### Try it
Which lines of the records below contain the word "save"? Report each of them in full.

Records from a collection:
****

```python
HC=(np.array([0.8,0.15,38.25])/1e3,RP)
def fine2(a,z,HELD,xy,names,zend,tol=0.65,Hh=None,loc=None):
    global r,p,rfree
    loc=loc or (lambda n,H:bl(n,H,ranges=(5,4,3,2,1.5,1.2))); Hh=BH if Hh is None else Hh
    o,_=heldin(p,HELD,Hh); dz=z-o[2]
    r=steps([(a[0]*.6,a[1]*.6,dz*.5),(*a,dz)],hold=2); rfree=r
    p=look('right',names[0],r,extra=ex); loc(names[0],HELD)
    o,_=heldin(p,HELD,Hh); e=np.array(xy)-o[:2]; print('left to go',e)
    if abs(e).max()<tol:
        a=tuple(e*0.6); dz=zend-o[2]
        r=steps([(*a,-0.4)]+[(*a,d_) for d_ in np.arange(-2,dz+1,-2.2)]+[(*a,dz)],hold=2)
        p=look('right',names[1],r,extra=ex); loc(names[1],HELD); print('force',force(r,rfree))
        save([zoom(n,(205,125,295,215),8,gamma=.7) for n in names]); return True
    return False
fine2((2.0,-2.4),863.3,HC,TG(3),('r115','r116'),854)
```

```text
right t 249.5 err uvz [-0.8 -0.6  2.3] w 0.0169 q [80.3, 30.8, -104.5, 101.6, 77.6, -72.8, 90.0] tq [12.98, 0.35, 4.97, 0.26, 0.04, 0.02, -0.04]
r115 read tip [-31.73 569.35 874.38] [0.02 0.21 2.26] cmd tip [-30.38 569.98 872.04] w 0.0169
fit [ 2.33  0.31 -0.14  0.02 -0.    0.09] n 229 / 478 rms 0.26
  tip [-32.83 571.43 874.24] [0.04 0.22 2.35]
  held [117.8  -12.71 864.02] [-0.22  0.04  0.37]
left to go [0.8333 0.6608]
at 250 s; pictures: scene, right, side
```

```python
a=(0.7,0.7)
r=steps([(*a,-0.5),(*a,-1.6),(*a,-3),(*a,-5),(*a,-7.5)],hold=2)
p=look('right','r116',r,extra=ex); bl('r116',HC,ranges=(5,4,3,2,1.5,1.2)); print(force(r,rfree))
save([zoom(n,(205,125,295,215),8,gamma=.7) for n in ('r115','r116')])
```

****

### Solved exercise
        save([zoom(n,(205,125,295,215),8,gamma=.7) for n in names]); return True
save([zoom(n,(205,125,295,215),8,gamma=.7) for n in ('r115','r116')])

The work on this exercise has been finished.